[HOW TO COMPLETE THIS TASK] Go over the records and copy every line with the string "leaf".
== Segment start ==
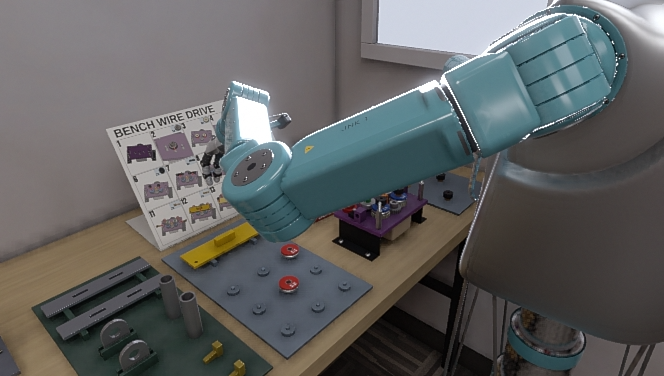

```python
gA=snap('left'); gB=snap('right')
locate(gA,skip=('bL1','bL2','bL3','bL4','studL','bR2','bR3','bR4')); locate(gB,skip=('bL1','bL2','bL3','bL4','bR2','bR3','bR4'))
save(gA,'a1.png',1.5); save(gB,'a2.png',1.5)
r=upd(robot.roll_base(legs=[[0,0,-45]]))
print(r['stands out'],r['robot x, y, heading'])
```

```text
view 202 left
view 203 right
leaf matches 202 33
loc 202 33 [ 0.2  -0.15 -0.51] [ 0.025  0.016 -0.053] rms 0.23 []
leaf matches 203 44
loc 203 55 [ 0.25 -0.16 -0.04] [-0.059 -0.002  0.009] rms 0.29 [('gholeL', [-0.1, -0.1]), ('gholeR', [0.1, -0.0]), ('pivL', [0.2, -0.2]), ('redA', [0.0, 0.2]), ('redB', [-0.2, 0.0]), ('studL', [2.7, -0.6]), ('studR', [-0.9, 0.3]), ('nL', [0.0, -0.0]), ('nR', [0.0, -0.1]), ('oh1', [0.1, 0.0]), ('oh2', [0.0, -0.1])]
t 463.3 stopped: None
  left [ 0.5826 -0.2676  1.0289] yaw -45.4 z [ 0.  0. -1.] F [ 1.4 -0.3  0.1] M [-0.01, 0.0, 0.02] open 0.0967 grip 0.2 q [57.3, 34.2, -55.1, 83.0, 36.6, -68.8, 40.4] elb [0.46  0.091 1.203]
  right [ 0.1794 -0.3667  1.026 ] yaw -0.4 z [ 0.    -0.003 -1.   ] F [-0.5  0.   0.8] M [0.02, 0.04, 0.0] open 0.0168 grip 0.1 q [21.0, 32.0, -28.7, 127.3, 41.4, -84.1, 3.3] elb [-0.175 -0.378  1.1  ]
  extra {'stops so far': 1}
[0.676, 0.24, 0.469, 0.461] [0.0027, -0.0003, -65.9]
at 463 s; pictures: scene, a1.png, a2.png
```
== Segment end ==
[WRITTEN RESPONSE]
leaf matches 202 33
leaf matches 203 44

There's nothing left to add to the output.